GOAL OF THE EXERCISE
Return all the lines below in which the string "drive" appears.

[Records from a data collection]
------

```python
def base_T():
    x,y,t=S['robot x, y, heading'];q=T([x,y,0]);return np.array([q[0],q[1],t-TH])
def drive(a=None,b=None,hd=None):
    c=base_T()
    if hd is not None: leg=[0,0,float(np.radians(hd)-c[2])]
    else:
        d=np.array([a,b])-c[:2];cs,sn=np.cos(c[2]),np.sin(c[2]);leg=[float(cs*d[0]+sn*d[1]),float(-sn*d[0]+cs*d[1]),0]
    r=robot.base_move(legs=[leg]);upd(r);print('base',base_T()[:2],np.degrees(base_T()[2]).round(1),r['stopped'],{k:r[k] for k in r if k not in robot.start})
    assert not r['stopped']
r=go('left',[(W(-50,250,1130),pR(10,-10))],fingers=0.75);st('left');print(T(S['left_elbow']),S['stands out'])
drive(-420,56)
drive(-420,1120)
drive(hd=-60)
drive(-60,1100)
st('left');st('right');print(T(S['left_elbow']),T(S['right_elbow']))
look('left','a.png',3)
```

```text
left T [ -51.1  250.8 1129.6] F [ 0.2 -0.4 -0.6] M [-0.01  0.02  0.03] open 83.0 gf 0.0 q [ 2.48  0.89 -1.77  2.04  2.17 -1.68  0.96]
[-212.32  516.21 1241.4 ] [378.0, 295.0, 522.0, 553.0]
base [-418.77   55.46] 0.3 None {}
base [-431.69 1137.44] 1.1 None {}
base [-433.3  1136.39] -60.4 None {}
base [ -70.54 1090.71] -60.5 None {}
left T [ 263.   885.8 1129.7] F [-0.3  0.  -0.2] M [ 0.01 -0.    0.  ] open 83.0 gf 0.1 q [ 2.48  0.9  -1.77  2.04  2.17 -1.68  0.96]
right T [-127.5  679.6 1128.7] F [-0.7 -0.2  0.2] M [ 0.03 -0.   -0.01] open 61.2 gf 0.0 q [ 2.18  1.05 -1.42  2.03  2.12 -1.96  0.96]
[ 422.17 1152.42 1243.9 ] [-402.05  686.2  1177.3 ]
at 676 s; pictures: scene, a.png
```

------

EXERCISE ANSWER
def drive(a=None,b=None,hd=None):
drive(-420,56)
drive(-420,1120)
drive(hd=-60)
drive(-60,1100)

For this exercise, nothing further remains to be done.